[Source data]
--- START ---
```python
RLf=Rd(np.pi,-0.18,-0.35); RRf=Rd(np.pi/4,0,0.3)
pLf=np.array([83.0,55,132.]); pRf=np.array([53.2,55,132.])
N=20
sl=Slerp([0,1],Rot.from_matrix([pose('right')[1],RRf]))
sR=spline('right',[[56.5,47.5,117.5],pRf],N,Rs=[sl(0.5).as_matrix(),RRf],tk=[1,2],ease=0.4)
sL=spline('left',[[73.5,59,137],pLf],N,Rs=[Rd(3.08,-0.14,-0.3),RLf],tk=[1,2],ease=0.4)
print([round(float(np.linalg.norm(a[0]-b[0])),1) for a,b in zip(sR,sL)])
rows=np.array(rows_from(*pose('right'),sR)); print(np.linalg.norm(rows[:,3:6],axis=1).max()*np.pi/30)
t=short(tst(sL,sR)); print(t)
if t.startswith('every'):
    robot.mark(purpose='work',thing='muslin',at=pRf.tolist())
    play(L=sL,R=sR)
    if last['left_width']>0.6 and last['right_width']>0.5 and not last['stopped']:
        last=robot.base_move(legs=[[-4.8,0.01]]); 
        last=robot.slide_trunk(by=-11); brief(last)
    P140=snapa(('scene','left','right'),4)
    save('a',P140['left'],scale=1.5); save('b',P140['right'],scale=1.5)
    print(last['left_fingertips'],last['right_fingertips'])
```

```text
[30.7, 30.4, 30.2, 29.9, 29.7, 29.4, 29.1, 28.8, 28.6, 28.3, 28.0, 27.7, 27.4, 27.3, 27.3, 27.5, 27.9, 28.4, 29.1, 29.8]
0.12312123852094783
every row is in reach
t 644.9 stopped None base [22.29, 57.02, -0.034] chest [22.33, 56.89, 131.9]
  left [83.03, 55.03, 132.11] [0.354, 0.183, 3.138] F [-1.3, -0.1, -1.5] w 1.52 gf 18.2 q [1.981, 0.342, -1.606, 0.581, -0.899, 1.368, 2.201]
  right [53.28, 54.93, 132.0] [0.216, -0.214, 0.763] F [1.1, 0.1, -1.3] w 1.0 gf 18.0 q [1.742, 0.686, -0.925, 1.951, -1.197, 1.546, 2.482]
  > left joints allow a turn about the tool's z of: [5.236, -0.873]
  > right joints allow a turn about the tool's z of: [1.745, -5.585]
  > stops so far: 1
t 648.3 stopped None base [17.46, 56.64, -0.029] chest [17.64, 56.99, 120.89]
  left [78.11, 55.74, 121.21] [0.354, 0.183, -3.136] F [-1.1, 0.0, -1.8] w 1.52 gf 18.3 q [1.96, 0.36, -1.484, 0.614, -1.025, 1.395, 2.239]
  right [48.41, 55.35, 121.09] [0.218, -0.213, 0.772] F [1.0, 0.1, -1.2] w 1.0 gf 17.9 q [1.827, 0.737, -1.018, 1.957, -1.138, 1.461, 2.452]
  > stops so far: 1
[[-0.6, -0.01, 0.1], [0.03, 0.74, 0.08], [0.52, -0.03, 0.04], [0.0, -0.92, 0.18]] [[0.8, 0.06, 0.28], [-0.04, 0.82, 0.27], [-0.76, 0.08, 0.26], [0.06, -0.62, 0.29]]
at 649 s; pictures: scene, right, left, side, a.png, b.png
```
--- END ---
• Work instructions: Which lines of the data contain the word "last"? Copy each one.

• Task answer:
    if last['left_width']>0.6 and last['right_width']>0.5 and not last['stopped']:
        last=robot.base_move(legs=[[-4.8,0.01]]); 
        last=robot.slide_trunk(by=-11); brief(last)
    print(last['left_fingertips'],last['right_fingertips'])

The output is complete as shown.